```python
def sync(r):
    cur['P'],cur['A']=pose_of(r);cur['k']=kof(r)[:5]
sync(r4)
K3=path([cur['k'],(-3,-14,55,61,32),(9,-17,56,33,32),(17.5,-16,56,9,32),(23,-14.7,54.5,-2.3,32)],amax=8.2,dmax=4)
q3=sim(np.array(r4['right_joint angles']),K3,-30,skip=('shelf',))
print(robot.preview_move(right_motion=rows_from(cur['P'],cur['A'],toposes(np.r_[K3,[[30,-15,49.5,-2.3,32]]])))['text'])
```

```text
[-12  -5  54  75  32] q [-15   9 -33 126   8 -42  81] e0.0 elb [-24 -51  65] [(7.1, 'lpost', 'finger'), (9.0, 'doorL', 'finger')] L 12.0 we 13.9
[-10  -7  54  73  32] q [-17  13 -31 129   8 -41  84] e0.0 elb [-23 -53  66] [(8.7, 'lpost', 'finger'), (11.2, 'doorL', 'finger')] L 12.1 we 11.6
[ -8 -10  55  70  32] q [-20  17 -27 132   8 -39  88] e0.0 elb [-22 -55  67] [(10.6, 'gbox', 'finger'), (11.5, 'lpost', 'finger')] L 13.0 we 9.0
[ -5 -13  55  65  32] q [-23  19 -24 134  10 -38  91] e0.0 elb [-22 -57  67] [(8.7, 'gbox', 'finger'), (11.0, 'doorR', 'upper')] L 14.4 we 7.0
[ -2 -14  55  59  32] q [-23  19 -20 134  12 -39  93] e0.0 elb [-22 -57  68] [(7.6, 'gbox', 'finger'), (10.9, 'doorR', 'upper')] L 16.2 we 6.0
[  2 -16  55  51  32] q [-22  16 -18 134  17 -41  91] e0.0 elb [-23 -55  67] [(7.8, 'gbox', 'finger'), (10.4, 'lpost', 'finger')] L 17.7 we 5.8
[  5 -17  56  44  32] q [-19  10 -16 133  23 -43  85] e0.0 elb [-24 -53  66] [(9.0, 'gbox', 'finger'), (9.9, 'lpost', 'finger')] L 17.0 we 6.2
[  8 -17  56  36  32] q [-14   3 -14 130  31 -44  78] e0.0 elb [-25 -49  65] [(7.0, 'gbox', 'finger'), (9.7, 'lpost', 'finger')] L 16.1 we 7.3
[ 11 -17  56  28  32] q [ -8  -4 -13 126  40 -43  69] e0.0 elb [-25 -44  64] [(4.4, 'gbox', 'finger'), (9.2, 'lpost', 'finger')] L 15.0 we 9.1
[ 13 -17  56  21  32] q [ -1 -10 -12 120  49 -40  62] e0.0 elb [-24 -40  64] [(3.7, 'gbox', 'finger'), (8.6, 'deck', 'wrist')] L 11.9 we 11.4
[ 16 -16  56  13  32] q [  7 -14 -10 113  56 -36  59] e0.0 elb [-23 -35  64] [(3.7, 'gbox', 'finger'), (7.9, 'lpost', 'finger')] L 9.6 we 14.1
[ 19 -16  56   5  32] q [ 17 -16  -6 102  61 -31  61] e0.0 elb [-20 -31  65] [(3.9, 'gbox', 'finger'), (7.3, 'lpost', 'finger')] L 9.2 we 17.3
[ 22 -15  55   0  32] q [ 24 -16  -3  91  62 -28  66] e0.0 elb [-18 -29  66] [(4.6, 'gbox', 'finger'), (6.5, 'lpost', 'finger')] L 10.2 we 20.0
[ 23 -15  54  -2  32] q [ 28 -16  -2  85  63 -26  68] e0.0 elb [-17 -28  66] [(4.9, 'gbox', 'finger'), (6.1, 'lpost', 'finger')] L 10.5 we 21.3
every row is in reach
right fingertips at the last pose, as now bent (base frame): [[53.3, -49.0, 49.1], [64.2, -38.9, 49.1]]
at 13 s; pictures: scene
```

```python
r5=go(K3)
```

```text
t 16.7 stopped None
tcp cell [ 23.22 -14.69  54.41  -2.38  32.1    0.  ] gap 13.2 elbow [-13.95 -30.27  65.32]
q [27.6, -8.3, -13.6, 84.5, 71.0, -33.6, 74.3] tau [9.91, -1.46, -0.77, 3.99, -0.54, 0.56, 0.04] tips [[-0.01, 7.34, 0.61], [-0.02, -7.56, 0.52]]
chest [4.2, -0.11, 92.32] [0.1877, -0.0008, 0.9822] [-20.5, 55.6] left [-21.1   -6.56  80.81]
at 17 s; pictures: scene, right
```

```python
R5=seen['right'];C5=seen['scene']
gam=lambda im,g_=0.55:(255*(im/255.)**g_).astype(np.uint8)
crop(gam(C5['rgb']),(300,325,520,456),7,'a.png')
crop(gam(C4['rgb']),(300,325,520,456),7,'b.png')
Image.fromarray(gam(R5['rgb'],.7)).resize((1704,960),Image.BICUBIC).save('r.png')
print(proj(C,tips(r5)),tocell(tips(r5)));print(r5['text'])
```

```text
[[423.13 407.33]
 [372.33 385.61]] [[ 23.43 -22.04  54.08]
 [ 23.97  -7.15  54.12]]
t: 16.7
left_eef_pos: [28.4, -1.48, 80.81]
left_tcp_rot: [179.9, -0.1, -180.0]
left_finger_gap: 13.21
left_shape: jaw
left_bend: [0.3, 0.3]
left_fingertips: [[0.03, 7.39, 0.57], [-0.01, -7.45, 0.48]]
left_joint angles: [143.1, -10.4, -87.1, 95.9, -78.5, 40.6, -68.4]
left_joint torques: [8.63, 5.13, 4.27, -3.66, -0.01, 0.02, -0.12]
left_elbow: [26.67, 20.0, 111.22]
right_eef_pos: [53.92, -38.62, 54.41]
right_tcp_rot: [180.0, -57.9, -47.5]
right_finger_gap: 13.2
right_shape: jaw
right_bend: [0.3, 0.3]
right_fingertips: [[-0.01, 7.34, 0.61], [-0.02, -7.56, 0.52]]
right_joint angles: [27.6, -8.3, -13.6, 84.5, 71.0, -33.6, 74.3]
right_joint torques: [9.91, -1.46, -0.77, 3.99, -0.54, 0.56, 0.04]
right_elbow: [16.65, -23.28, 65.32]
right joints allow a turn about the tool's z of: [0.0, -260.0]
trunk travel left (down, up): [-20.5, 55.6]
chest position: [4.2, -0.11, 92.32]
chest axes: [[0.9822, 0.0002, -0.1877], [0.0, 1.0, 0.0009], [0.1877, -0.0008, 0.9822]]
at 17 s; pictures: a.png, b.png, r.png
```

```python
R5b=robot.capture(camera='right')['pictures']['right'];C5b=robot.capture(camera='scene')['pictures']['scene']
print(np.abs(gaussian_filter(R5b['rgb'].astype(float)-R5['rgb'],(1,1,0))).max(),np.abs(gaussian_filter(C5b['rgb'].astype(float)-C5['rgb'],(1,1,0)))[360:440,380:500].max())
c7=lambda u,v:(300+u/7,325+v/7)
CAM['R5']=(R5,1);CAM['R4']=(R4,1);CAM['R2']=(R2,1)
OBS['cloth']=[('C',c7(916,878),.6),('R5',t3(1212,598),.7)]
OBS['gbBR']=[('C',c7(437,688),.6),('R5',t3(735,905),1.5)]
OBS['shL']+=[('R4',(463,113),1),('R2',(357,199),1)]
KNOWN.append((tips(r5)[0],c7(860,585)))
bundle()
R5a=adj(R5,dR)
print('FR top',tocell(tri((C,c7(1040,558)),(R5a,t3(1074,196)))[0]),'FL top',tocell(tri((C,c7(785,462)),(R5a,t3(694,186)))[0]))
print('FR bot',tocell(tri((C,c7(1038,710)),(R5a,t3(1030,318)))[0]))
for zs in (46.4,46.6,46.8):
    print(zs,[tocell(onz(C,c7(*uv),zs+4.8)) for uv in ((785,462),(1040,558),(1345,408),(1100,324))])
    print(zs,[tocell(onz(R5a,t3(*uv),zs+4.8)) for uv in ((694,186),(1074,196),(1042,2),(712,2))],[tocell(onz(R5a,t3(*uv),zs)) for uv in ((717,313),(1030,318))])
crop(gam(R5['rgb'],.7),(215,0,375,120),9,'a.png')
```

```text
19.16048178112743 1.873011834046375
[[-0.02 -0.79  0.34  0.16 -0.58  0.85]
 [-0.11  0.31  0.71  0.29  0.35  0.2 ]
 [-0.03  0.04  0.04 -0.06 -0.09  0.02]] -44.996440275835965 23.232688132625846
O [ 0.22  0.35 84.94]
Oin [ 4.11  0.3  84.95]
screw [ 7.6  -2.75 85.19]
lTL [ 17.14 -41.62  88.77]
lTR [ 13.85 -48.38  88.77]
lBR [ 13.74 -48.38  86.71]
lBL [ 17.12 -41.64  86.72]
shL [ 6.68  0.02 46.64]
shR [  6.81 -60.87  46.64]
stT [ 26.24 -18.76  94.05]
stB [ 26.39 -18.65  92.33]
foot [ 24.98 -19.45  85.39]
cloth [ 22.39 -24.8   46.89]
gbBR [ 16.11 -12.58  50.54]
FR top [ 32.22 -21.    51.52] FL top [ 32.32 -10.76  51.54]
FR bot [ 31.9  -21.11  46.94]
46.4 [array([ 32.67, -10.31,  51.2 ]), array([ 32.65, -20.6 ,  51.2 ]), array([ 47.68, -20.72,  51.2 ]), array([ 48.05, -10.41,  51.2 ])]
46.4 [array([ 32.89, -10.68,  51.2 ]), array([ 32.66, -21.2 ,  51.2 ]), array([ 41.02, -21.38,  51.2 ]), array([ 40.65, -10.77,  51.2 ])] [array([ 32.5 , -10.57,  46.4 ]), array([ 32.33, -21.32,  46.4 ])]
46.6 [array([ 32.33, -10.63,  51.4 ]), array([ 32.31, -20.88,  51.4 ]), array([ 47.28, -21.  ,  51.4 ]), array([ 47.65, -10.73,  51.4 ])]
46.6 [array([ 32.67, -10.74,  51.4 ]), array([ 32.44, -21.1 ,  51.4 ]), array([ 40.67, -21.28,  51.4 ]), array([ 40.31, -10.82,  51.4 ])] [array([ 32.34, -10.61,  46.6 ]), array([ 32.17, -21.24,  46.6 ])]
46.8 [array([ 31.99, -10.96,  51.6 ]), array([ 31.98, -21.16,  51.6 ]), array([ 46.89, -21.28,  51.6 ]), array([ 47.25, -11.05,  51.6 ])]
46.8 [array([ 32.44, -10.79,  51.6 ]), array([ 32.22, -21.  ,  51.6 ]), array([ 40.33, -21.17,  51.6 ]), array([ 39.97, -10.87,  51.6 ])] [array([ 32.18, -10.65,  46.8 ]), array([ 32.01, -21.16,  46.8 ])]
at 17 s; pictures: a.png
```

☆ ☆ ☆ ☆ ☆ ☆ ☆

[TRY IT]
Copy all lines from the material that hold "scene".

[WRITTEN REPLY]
at 13 s; pictures: scene
at 17 s; pictures: scene, right
R5=seen['right'];C5=seen['scene']
R5b=robot.capture(camera='right')['pictures']['right'];C5b=robot.capture(camera='scene')['pictures']['scene']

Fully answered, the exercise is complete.